Key features of Qwen-Agent include:
- Function Calling: Enables agents to interact with external tools and APIs.
- Multi-Context Protocol (MCP): Supports advanced context management and tool integration.
- Code Interpreter: Allows agents to write and execute code within a sandboxed environment.
- Retrieval Augmented Generation (RAG): Enhances LLM responses with external knowledge.
- Browser Assistant: Provides an example application for web interaction.
- Chrome Extension: Extends agent capabilities to browser environments.
Qwen-Agent also serves as the powerful backend for Qwen Chat, demonstrating its real-world applicability and scalability.
Installation
Getting started with Qwen-Agent is straightforward. You can install it via pip or from the source repository.
Install from PyPI (stable version):
pip install -U "qwen-agent[gui,rag,code_interpreter,mcp]"
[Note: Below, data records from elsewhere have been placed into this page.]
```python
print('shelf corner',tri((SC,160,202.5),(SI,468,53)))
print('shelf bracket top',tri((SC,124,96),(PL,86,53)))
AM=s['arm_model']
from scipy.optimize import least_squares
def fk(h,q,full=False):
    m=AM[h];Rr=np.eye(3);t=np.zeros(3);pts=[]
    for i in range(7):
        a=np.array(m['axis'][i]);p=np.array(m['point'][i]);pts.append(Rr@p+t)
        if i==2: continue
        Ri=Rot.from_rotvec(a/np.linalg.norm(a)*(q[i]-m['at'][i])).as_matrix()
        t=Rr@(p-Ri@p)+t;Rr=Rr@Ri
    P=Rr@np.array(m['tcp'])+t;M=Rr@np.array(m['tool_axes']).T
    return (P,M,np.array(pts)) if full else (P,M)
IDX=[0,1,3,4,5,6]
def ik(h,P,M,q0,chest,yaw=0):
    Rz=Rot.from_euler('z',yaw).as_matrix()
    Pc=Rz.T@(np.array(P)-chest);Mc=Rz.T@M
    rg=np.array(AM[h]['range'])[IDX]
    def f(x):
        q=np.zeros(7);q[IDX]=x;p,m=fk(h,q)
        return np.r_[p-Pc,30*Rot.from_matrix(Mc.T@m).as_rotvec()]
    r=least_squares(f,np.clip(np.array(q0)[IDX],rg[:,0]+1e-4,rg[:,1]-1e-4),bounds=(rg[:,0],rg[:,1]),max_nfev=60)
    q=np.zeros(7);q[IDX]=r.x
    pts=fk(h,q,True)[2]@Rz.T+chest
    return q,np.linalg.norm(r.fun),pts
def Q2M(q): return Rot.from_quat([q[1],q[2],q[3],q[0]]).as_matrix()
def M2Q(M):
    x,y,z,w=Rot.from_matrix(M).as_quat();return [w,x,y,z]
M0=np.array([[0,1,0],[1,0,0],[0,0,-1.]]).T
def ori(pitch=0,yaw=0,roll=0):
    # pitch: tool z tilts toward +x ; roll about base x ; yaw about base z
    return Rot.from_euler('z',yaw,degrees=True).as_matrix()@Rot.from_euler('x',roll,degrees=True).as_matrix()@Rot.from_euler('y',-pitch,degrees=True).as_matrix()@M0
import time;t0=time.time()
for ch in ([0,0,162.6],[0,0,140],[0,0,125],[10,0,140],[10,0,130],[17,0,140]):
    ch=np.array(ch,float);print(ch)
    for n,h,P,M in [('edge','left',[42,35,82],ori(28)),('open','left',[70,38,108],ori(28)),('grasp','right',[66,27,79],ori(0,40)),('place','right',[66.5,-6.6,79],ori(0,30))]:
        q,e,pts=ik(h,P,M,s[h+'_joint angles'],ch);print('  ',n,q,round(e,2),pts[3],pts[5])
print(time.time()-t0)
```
# For minimal requirements:
pip install -U qwen-agent
The optional requirements in double brackets provide support for:
[gui]for Gradio-based GUI support[rag]for RAG support[code_interpreter]for Code Interpreter support[mcp]for MCP support
Install from source (latest development version):
git clone https://github.com/QwenLM/Qwen-Agent.git
cd Qwen-Agent
pip install -e ./"[gui,rag,code_interpreter,mcp]"
# For minimal requirements:
pip install -e ./
After installation, ensure you configure your LLM service, either using Alibaba Cloud's DashScope with an API key or by deploying your own OpenAI-compatible model service (e.g., with vLLM or Ollama).
Examples
Qwen-Agent provides a rich set of examples to help you develop your own agents and applications. Here are some highlights:
- Developing Your Own Agent: The framework offers atomic components like LLMs with function calling and
BaseToolfor custom tools, alongside high-levelAgentclasses. You can easily create agents capable of reading files, using built-in tools likecode_interpreter, and integrating custom functionalities.
import json5
import urllib.parse
from qwen_agent.agents import Assistant
from qwen_agent.tools.base import BaseTool, register_tool
@register_tool('my_image_gen')
class MyImageGen(BaseTool):
description = 'AI painting (image generation) service, input text description, and return the image URL drawn based on text information.'
parameters = [{
'name': 'prompt',
'type': 'string',
'description': 'Detailed description of the desired image content, in English',
'required': True
}]
def call(self, params: str, **kwargs) -> str:
prompt = json5.loads(params)['prompt']
prompt = urllib.parse.quote(prompt)
return json5.dumps({'image_url': f'https://image.pollinations.ai/prompt/{prompt}'}, ensure_ascii=False)
llm_cfg = {
'model': 'qwen-max-latest',
'model_type': 'qwen_dashscope',
# 'api_key': 'YOUR_DASHSCOPE_API_KEY',
}
bot = Assistant(llm=llm_cfg,
system_message='''After receiving the user's request, you should:
- first draw an image and obtain the image url,
- then run code `request.get(image_url)` to download the image,
- and finally select an image operation from the given document to process the image.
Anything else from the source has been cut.